I'm not an expert on rail junctions and such, but could the D/E-as-subway connector look something like this:
with Huntington-Newton/Needham trains using the Pearl St junction and Huntington-Fenway trains using the Washington St junction, and existing Fenway-Newton trains going straight through, with one station serving them all in the middle?
Need to avoid building 2 of everything such as that double-flanked junction. That's just too much disruption on a mission-critical block.
Here's a rough sketch, not-to-scale of what might work:
It's a superstation mixing and matching branches, so logic would dictate it be like Kenmore: 4 platform berths, diverging and merging traffic sorted before entering the platforms. So let's take that setup and stagger it a bit with offset platforms so it can all fit...a Kenmore stretched like taffy.

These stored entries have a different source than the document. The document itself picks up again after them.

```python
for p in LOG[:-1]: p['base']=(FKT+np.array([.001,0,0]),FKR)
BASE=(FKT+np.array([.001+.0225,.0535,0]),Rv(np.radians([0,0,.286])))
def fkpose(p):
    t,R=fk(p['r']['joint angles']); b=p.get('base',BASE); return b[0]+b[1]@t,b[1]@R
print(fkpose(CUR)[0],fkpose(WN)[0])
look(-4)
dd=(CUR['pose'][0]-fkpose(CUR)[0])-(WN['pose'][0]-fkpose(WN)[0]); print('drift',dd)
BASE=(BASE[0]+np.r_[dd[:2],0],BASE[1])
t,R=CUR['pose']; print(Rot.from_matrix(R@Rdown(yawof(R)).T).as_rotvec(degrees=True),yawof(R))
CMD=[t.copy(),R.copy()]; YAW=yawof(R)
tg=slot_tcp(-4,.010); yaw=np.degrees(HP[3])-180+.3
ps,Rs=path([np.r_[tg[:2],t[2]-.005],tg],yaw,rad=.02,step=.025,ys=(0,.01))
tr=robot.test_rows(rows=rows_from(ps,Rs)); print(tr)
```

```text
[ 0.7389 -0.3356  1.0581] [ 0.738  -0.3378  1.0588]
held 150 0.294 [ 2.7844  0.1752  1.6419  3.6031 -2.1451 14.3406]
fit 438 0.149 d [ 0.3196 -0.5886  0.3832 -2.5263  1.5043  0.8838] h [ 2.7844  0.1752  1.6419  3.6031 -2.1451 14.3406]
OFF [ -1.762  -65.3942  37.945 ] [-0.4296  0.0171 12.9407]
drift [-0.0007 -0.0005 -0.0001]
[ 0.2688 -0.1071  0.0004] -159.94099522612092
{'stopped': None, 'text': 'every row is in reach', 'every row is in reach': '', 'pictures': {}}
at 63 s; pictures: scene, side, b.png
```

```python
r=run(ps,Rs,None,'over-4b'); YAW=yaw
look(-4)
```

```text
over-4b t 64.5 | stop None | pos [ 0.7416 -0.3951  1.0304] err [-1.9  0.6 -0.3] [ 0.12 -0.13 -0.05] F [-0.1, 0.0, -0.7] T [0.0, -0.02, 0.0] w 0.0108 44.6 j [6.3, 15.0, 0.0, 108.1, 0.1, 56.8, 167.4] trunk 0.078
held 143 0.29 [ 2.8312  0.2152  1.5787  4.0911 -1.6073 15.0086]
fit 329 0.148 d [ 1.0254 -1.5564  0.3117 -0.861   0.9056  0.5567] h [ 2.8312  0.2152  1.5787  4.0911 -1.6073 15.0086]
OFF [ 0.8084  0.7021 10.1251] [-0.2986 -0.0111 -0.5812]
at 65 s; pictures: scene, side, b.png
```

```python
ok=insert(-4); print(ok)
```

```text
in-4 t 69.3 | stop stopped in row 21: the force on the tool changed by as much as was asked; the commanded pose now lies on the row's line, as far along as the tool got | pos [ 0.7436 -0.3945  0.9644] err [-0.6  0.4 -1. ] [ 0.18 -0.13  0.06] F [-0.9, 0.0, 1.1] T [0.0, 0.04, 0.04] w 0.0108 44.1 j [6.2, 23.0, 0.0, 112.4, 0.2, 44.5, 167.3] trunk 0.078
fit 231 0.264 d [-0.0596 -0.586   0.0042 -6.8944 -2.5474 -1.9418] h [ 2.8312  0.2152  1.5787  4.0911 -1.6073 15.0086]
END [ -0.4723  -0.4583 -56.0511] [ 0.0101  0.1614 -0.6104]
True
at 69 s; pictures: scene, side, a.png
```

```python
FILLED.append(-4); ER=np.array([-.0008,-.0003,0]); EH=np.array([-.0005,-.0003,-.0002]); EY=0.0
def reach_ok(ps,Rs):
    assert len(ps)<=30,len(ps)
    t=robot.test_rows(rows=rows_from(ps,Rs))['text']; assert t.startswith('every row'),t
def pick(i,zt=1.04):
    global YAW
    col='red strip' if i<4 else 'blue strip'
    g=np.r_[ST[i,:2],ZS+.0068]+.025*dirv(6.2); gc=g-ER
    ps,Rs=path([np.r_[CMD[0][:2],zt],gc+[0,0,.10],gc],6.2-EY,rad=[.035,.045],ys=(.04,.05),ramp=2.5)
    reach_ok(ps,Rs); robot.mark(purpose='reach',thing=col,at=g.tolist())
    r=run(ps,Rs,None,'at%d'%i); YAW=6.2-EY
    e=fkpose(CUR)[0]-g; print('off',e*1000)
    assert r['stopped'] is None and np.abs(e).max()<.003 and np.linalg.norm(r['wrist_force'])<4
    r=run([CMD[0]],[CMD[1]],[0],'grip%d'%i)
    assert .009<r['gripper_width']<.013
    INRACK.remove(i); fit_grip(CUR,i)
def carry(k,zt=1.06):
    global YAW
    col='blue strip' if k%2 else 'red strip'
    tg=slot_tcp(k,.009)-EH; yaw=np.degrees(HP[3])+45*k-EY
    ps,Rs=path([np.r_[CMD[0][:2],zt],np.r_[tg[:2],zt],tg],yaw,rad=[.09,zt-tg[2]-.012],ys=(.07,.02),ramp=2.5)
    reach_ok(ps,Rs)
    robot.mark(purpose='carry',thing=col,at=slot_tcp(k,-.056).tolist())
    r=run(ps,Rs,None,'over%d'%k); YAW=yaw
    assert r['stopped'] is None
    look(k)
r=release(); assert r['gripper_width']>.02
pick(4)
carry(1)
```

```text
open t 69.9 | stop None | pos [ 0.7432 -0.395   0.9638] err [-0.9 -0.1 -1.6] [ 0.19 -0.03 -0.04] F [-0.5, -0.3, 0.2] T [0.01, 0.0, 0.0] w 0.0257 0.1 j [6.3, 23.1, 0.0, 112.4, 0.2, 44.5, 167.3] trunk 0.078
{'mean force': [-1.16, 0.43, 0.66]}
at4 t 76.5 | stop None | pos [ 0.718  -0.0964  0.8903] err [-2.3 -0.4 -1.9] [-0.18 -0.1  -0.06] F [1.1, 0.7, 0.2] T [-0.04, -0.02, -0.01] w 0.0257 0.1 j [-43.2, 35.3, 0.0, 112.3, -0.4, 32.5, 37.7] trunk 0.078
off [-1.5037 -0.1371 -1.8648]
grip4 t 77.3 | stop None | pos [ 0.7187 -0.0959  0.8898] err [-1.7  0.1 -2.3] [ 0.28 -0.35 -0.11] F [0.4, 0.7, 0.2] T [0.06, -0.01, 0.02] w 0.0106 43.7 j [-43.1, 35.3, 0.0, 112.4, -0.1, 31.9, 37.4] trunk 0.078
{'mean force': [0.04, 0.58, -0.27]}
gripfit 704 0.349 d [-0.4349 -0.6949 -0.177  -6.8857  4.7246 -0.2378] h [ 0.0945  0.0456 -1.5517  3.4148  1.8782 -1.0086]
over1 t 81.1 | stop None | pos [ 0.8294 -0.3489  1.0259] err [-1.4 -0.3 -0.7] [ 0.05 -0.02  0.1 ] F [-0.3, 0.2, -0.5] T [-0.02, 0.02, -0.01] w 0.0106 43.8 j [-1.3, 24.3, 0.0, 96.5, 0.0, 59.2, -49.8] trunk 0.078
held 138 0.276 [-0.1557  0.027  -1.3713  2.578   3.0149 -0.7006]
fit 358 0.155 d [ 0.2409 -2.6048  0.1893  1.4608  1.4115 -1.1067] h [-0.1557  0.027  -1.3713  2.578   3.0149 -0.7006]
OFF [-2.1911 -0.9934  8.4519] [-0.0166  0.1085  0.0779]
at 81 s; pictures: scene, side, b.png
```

Assume that the D and platform level remains in the existing cut and that the air rights overhang can be extended a little bit west to cover over the staggered platforms.
1. Huntington tunnel is dashed teal line. I picked an alignment that underpins the Riverway overpass, splits the parking lot at Brookline/Pearl, and doesn't knock over any townhouses. But assume that this could shift around umpteen different ways on further study.
2. Dashed blue and purple lines are flyover/flyunders for the bi-directional junction. Assume this is approximate configuration too, but you get the general idea. The merging/diverging tunnels pull up alongside the D tracks in a slip ramp-like setup. Assume that that D outbound-to-Huntington inbound track can be widened out a a much wider loop half-loop under the Kent/Station St. intersection and passing under the westerly platforms to avoid the other tunnels and keep this all at ground + shallow duck-under level without stacking tunnels (I should've done that on the drawing, but forgot).
3. The Forest Hills branch is all-streetcar. Basically a negotiable variation of retained D-to-E surface trackage. And an at-grade junction at the surface that simply turns right out to/from Pearl. At-grade is OK because this is the lightest-frequency configuration and grade separated territory stays grade separated.
4. Platform pair 1 is basically the current platforms, shifted maybe a few feet east. All westbound branches feeding in/out of the Huntington tunnel use this pair out of necessity.
5. Platform pair 2 is underneath the current garage air rights, other side of the slip-ramp junction. All Kenmore-Huntington circuit service uses this pair out of necessity, and the inner tracks are free for passing to/from Platform pair 1.
6. Any service patterns that don't have an outright routing dependency on which pair of platforms they have to use, such as thru-and-thru Kenmore<-->D, get divvied up between the two platform pairs in whatever load-balancing setup makes sense.
7. Because of the duck-unders, you can draw a straight-line surface walkway between platform pairs (dotted white lines). Sort of longish, but logical. And then I just added an inbound/outbound overpass that doubles as an exit out of the cut to the Kent/Station St. intersection and whatever's upstairs in the air rights. Full fare-controlled station.
Only thing I haven't figured out is dispatching this so there's no scenario where a train (esp. an inbound) at Platform pair 1 is going to hold up a train bound for Platform pair 2. Since the block narrows a bit here you aren't going to be able to put passing tracks like you have around the other set of platforms, meaning there's a little bit of at-grade traffic management to do here.
That's probably a caveat solved by choosing carefully what service patterns get assigned to which platform pair, and my head hurts trying to do that math so let's just call that a dispatching TBD. "Software", not "hardware" in terms of the build. Any which way you are never stopped behind a train on the Kenmore<-->Huntington circuit through the parallel downtown subways and your probable Urban Ring boomerang routing, and that's the important part and potentially heaviest service pattern. Forest Hills, Riverside, and/or Needham are just plain old branches. FH and Needham likely with lighter frequency and shorter trains than Riverside.
Any way you slice it the volumes are still lower at BV than Kenmore so some partial at-grade traffic management doesn't foul anything important. Remember, the Central Subway just got a heaping shitload more capacity with the Huntington downtown bypass and the equally likely Urban Ring downtown bypass. If 1 every X happenstance trains has to pause because of an unloading train on the platform in front of it, they now have the breathing room to recover that loss en route to downtown instead of compounding it.
It's not perfect, but it solves for the "build 2 of everything" conundrum and doesn't disrupt the footprint of the block too much with this bi-directional junction stacked on itself under the widest point of the that disposable air rights garage. And Forest Hills just uses the dirt-simplest turnout, likely recycled from previously-existing D-to-E surface tracks, for its much-shortened and much sped-up journey to the streets.